A ecocardiografia Doppler é a técnica mais específica usada para a detecção da gravidade da regurgitação. Vários índices são usados para avaliar a gravidade. A dopplerfluxometria colorida fornece a visualização da origem do jato regurgitante e de sua largura. Existem vários métodos de Doppler de onda pulsada e contínua que fornecem indicações para a gravidade da RA. Esses métodos incluem Doppler de fluxo colorido, de onda pulsada e de onda contínua.
Teste ergométrico
Na RA crônica grave, se a atividade física do paciente for mínima ou se os sintomas forem duvidosos, o teste ergométrico é útil para avaliar o status funcional e a resposta sintomática.[1]
Cateterismo cardíaco, angiografia ou RNM
Em pacientes assintomáticos com RA crônica, se a qualidade do ecocardiograma for inadequada para avaliar a função VE, pode ser usada angiocintilografia ou RNM.[1][22]
Em casos de RA aguda, o cateterismo do coração direito e esquerdo mostra intensas elevações da pressão diastólica final VE e da pressão propulsora capilar pulmonar (PPCP) em decorrência da súbita sobrecarga de volume de um VE de tamanho normal.

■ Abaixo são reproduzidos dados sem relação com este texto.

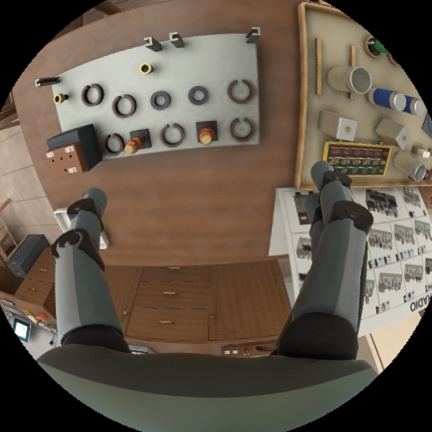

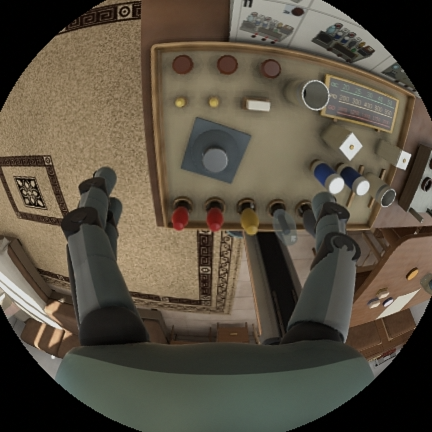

A pressão diastólica final VE muitas vezes é muito mais elevada que a PPCP devido ao fechamento precoce da valva mitral.
A angiografia também é usada para avaliar a anatomia coronariana em pacientes com alto risco de DAC e que serão submetidos a reparo/substituição cirúrgica da valva aórtica. Nesse contexto, homens com idade >35 anos, mulheres em período pré-menopausa com idade >35 anos com fatores de risco para DAC e mulheres menopausadas devem se submeter à angiografia coronariana.